Pensioners were just one group on fixed incomes struggling to make ends meet.
As a single pensioner living alone – you’d get $555.15 a week.
It’s slightly less if that person was living in shared accommodation.
Whereas a couple who were both eligible get $427.04 each a week.
So when bills, insurance, petrol and other expenses add up, something has got to give.
For 85 year old Wieland, that’s coffee.
“I have no extravagant tastes or anything, so I’m quite happy with that.”
But household costs were going up each year.
“So when that insurance renewal time comes around it’s a real hit and it gets bigger and bigger every time”
He said when you’re on a fixed income, that limits the amount of money you have to spend throughout the year on power and food.
“We think two or three times before we spend any money.
“We don’t go out eating, for example. We can’t afford that.”
He said they were in an okay position but only because they think long and hard about any spending.
They take the bus or walk – he said the last time he filled the car was around Christmas.
“I try to put away $100 a week into the savings account. But that doesn’t happen very often.”
And when it comes to food, they do a supermarket shop every 10 days or so, spending up to $300.
“We always go for the cheapest stuff if we can find it.
“If we do buy coffee or tea we always think do we need that, can’t we do tea instead of coffee or coffee instead of tea and that sort of stuff?”
Takeaway coffees are normally off the menu for Wieland. (File photo) 123rf
They own their own unit and keep a running budget to know where every dollar goes.
“We are quite set up and because we think about spending quite a bit before we do the actual spending, we are not too badly off.”
Another retiree, Angela, had a government and university pension, so was feeling quite fortunate.
“But quite honestly, I don’t know how families and people can survive in today’s financial climate and the way in which the prices of commodities have gone up so steeply in the last year or so and more so in recent times with fuel problems.
“I don’t know how they survive on just an old-age pension.”
As a widower on her own she said it would be impossible for her to manage on just that pension.
Like Weidland, she didn’t live extravagantly and managed to save some money growing her own vegetables.
She’d lived in New Zealand for 54 years and fondly remembered when she could get a litre of milk for two cents.
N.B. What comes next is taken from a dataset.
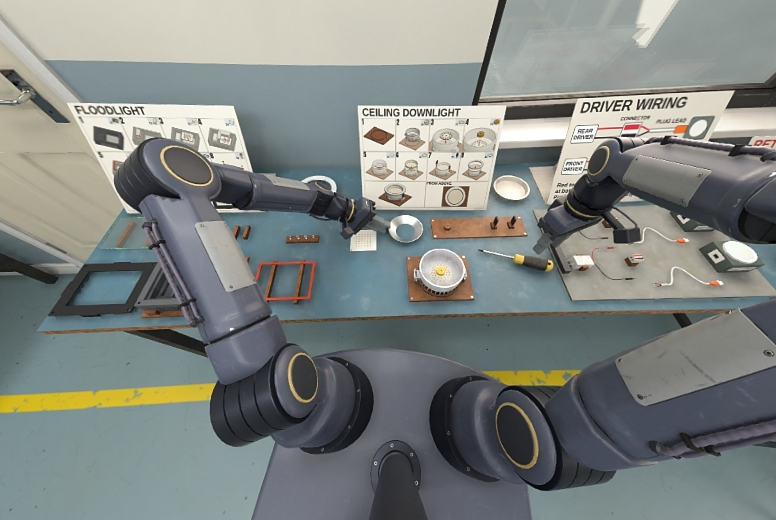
“And I know that things have gone on and that costs have increased and money doesn’t buy as much.
“Of course, over those years, my salary increased accordingly.
“But I can’t say that my pension has increased at the rates that all the other expenses have increased.”
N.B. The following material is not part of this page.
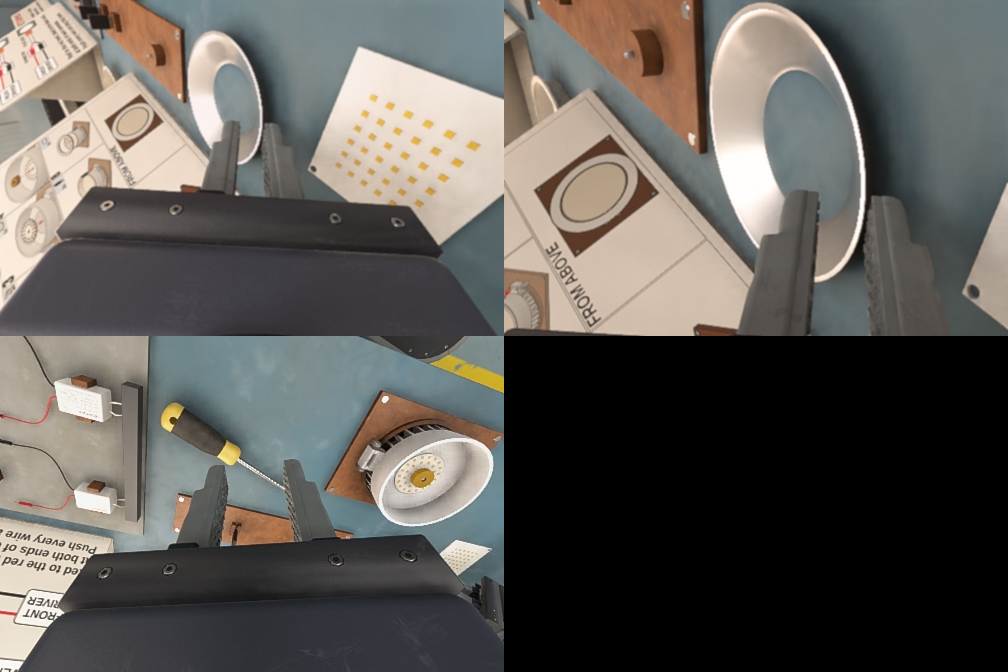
When it comes to food nowadays, she’s worse off than most, living in a small coastal area with only one supermarket and no competition.
Angela said given the current fuel situation she expected those prices to just keep climbing.
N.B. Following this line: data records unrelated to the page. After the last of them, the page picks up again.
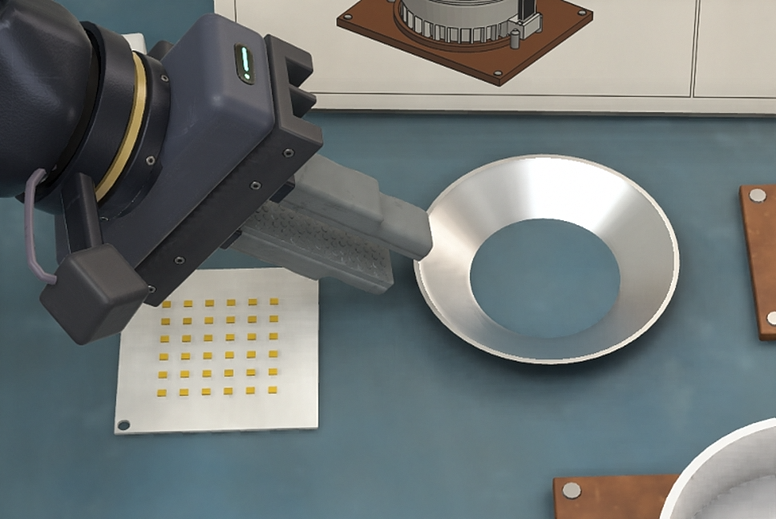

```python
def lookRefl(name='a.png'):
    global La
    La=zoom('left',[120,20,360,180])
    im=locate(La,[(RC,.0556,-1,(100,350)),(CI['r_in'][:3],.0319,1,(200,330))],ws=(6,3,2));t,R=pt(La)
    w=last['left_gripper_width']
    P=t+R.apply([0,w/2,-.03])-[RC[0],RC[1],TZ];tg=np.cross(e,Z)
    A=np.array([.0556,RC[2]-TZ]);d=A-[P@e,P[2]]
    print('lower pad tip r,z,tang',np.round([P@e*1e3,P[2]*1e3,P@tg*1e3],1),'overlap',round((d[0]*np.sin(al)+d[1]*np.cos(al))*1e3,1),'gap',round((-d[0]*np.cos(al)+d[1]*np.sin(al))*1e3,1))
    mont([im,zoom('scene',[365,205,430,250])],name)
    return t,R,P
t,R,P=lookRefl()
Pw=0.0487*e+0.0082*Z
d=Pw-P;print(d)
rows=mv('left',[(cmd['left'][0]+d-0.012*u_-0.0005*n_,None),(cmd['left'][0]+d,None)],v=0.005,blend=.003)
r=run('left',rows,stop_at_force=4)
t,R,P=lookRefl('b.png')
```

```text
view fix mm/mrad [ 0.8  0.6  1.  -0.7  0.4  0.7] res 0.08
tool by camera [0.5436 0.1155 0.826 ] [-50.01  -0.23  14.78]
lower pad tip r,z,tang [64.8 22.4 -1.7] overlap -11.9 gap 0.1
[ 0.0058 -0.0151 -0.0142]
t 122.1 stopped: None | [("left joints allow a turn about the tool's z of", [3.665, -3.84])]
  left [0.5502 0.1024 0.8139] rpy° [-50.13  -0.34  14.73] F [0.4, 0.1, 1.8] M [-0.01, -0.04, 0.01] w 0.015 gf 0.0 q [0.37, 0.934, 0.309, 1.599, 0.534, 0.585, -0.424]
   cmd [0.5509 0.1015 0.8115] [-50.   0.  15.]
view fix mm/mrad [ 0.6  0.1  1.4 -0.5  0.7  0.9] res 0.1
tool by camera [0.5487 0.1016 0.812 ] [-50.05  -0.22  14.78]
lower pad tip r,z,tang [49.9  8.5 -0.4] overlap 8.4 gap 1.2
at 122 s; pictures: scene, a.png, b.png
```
” I don’t eat as much meat as I used to.
“That’s partly personal choice and partly because of the astronomical cost of it.”
She found power to take one of the biggest chunks of her pensions.
“I’m a low user of electricity at my home, but the much larger proportion of my electricity bill, for example, is the line charges.
“I don’t know how they can justify all the line charges, but they do, and there’s nothing you can do much about it”
But despite the financial challenges, and the complications of living in a small coastal community, she knows she must spend money sometimes.
“But you know, you can’t live as a hermit. You’ve got to actually be prepared to splash out occasionally.
“And I can afford it, but I try not to give in to it very often.”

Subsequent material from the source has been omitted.